I have a truckload of learning to do when it comes to sherry. Thankfully, I had the pleasure of attending a recent-ish sherry seminar featuring a wide range of styles from one producer, Lustau. Presented by Drake McCarthy of Europvin, it had me madly scribbling notes. Like port, sherry is a fortified wine. And, additionally, like port, it is a world unto its own, with different names and styles worthy of separate study. Here are ten things I picked up about sherry from Drake (quotes are his, except for that Shakespeare bit) that will pique your curiosity, and hopefully start you on your own exploration of sherry.
- Smelling and drinking Manzanilla sherry is like “getting hit in the face with sea air.” Its salty tang is perfect for classic tapas like shrimp with garlic. Serve it “Champagne cold”.
- Sherry with sushi? Sure! Try the Almacenista Fino “José Luis Obregon”.
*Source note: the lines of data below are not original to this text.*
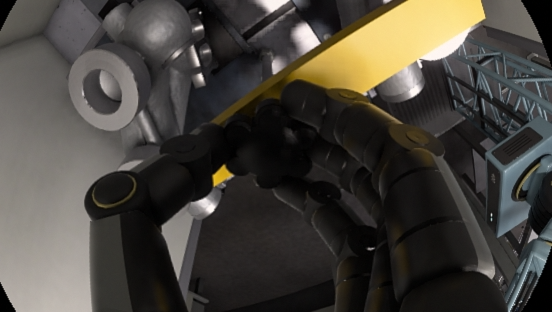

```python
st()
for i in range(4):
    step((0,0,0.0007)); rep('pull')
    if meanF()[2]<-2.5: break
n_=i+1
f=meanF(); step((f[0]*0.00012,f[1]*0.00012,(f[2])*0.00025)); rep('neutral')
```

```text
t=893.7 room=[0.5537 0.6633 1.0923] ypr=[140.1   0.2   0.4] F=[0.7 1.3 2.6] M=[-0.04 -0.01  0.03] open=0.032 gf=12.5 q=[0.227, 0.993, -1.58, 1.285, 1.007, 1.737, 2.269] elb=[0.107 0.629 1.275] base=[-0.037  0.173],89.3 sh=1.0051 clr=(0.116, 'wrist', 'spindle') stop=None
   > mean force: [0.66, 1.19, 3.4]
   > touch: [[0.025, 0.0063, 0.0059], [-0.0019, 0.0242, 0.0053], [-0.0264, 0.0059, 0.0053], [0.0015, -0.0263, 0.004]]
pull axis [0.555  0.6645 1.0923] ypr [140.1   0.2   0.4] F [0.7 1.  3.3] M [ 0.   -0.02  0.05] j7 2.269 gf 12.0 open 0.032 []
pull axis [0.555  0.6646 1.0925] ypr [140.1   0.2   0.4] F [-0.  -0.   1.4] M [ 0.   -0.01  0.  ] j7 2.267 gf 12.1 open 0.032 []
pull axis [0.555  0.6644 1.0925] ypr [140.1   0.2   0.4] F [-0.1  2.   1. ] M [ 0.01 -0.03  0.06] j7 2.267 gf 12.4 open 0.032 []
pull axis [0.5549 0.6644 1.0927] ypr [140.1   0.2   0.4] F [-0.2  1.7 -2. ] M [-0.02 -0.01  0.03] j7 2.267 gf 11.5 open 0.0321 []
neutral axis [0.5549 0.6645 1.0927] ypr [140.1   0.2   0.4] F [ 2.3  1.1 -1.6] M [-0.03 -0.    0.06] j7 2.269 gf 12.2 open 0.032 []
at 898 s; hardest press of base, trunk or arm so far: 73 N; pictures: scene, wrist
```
- But surely you can’t enjoy sherry with a steak, particularly a fatty ribeye? If you’ve got the Oloroso “Don Nuño”, yes you can.
- Lustau’s East India Solera sherry is created in a way that attempts to replicate the evaporation of wine in the steamy environment of a ship’s hull during the long voyage to India. The bodega where these sherry casks are stored is their most humid, and its soil floor is watered down to promote a sauna-like atmosphere.
- The soil used in the East India Solera is the same as in bullfighting rings: one that holds moisture well.
- Mixing up a Manhattan? Try replacing your vermouth with East India Solera sherry.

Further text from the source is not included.